Overweight Man Measuring His Belly with tape measure

I wrote a piece March 10 in which I argued that “obesity is a much more dangerous public health problem than the coronavirus.”

Four days later, I apologized for that piece because it wrongly “downplayed the risk of the coronavirus and criticized the resultant ‘public panic (or at least [the] media panic)” over COVID-19. 

”I was not entirely wrong,” I wrote. “For the vast majority of us, obesity is a much more dangerous public health problem than the coronavirus.”

Well, as it turns out, instead of looking at obesity and the coronavirus as two separate and distinct problems or causes of death, we should consider them as complementary partners in crime—as joint and interrelated causes of mortality: because, as the Washington Examiner’s Tina Lowe points out:

“New data seems to indicate that obesity is itself a risk factor” for dying from the coronavirus. “In France,” she notes,

more than 4 in 5 coronavirus patients in intensive care are overweight; and in Shenzhen, China, researchers found that obesity “significantly increases the risk of developing severe pneumonia” for coronavirus patients…

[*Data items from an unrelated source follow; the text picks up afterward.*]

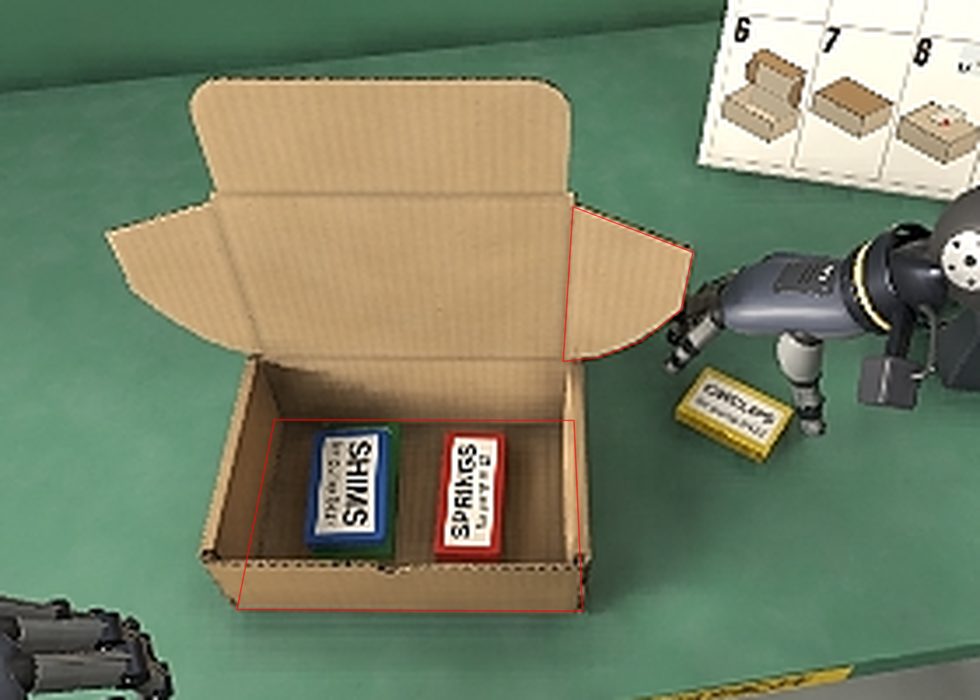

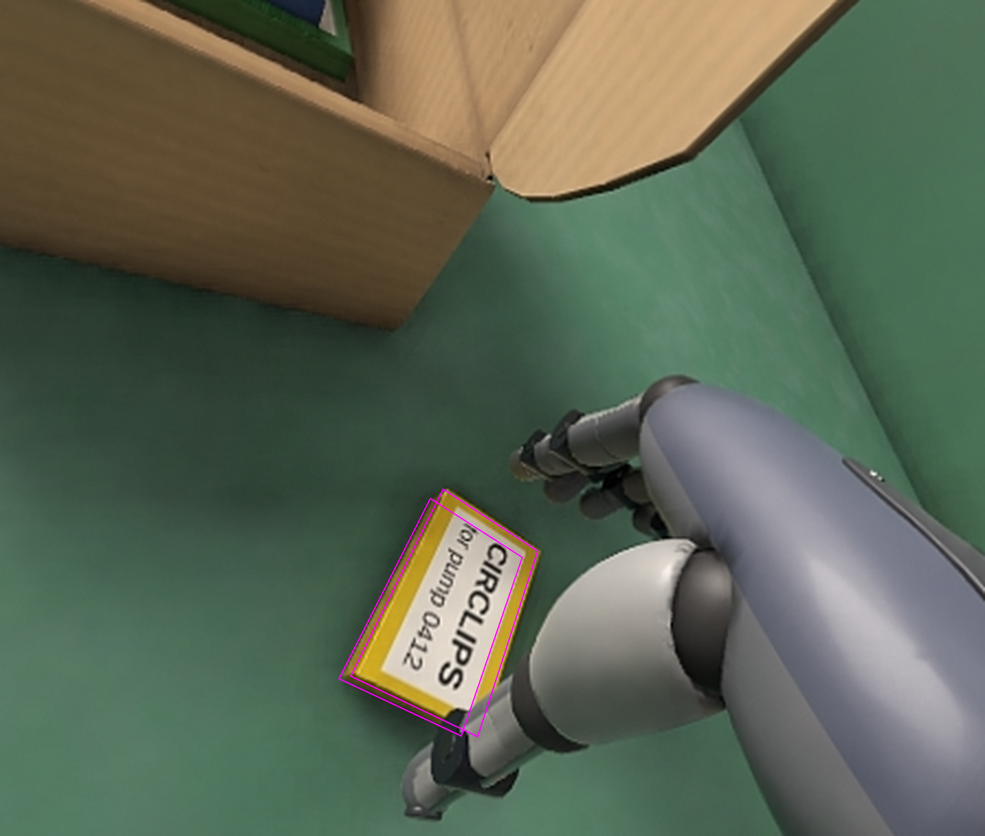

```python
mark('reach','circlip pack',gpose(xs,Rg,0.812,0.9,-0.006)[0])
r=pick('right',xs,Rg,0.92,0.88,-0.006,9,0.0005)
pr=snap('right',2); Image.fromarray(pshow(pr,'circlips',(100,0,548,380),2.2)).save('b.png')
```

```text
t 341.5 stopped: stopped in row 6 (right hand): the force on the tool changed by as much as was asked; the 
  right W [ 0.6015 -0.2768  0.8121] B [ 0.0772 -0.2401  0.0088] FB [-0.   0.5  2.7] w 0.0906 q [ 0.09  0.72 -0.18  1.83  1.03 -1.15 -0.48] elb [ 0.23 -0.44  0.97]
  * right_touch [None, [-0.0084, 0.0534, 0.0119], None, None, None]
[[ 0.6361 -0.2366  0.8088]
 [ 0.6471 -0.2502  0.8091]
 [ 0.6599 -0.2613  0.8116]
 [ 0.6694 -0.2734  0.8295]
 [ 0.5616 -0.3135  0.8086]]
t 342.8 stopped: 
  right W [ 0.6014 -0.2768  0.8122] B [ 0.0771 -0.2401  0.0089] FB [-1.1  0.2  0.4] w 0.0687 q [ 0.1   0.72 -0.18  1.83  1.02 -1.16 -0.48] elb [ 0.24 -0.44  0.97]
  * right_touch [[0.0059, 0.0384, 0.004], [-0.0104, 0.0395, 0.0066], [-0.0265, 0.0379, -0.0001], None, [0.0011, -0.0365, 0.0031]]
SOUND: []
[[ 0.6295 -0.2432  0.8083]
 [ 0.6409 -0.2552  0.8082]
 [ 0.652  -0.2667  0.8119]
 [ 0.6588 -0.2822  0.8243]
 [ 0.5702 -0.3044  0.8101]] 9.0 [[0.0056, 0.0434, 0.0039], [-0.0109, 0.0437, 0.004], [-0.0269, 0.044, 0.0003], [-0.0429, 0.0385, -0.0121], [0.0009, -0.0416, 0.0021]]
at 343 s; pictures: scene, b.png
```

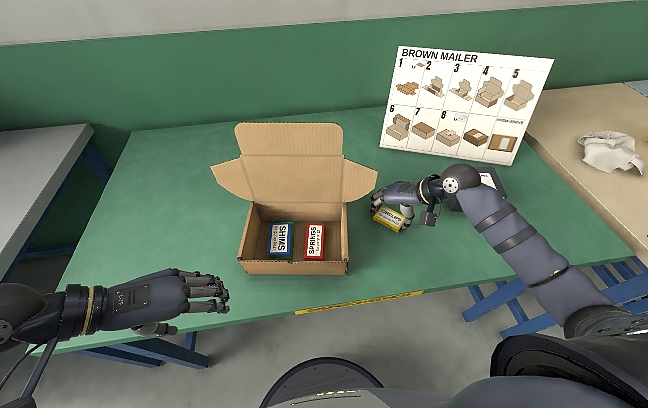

We also know that preexisting conditions—including hypertension, diabetes, and heart disease—contribute. Being overweight or obese are risk factors for all of those conditions…

This helps to explain why, relatively speaking, many more young Americans are dying from the coronavirus than are young people in other countries. As Lowe reports:

Stanford University researchers found that whereas those under 65 comprised 5% to 9% of all coronavirus deaths in eight major European epicenters, those younger than 65 have accounted for a staggering 30% of all coronavirus deaths in major U.S. hotbeds.

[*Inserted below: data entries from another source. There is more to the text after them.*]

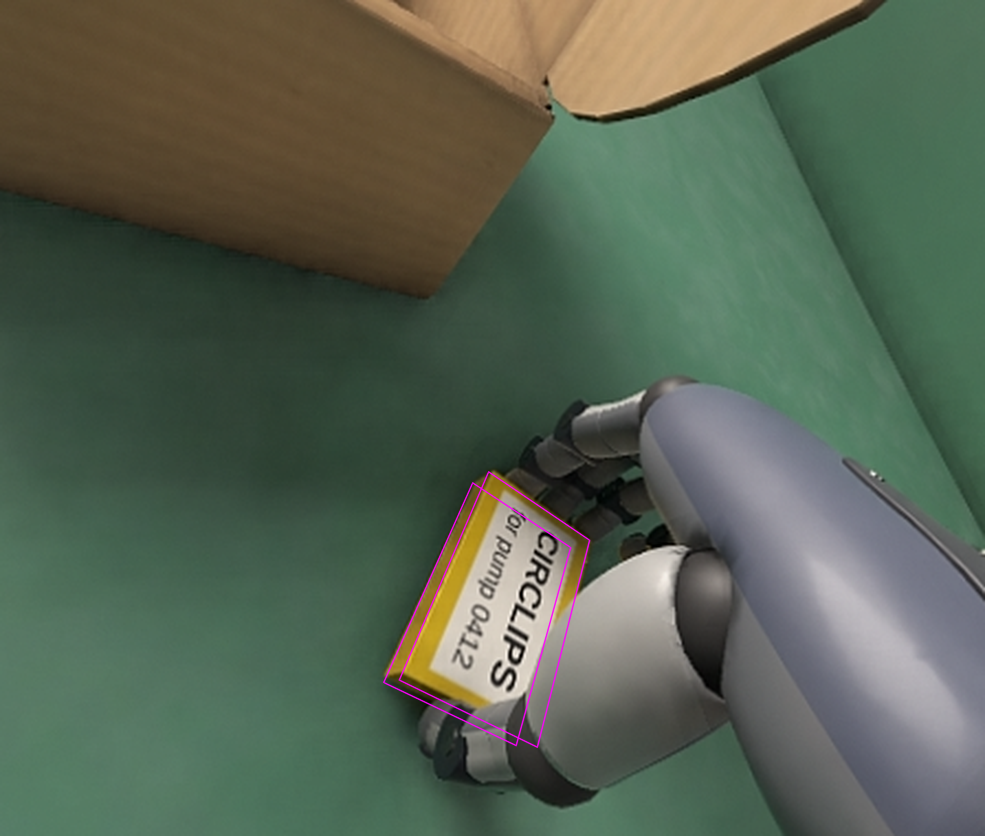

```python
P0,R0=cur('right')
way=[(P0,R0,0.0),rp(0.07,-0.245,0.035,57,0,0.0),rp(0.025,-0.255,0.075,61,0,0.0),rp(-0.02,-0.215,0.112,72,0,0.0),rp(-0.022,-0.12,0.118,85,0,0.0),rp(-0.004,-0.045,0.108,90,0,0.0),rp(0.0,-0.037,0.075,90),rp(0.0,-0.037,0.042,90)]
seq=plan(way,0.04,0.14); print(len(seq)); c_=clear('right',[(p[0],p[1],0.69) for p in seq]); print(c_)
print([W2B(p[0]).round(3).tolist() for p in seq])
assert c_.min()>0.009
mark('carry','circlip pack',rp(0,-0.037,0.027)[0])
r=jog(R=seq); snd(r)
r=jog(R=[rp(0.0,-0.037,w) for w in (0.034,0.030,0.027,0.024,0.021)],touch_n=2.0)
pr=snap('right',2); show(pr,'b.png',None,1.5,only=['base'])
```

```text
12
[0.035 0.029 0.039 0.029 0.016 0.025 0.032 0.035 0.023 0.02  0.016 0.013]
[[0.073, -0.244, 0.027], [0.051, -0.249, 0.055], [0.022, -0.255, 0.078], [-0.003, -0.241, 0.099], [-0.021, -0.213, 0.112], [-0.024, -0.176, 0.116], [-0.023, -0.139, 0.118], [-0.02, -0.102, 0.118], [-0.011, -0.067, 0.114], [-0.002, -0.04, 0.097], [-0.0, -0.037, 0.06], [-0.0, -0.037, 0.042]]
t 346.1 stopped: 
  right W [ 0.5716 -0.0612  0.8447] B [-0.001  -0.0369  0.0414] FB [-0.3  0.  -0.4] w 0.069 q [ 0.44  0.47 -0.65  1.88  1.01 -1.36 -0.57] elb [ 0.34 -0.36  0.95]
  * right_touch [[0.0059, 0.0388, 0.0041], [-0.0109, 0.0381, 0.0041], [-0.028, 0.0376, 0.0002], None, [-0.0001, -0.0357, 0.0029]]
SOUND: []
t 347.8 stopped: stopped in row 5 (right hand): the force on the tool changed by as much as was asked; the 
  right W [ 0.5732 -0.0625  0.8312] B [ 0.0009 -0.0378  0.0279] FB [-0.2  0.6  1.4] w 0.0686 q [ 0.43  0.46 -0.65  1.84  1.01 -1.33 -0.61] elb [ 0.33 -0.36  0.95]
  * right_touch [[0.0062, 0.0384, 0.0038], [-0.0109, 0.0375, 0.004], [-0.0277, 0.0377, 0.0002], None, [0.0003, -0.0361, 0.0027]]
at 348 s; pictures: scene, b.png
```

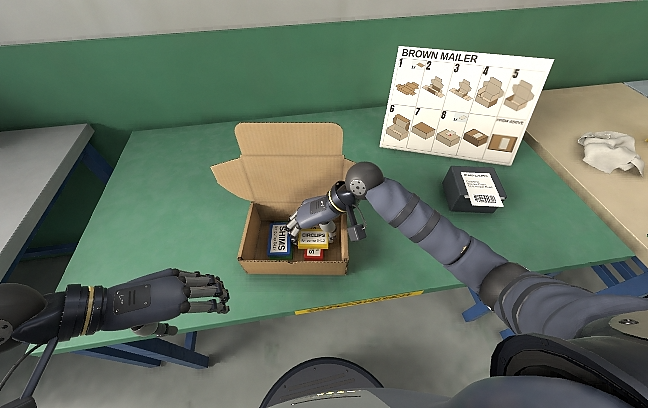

For those in New York City, the absolute risk for people under 65 of dying from the coronavirus has been nearly three times greater than those in Italy, seven times greater than those in Belgium, and 46 times greater than those in Germany…

It should come as no surprise, [then], that younger populations in the United States are being hit so hard. More than 1 in 3 Americans is obese compared to roughly 1 in 5 Italians, Belgians, and Germans.

It’s no big mystery. We’re just fat, and right now it’s a big problem.

Indeed, according to the Centers for Disease Control and Prevention (CDC), roughly 2.8 million Americans die annually; and, as Medscape reports:

Overweight and obesity were associated with nearly 1 in 5 deaths (18.2%) among adults in the United States from 1986 through 2006, according to a study published in the American Journal of Public Health. Previous research has likely underestimated obesity’s impact on US mortality.

Mathematically, this means that roughly 500,000 Americans die every year because of obesity (2.8 million x 18 percent = 504,000).

By contrast, the worst projections for the coronavirus initially said it would lead to as many as 200,000 American deaths, or less than half the number of deaths caused by obesity. 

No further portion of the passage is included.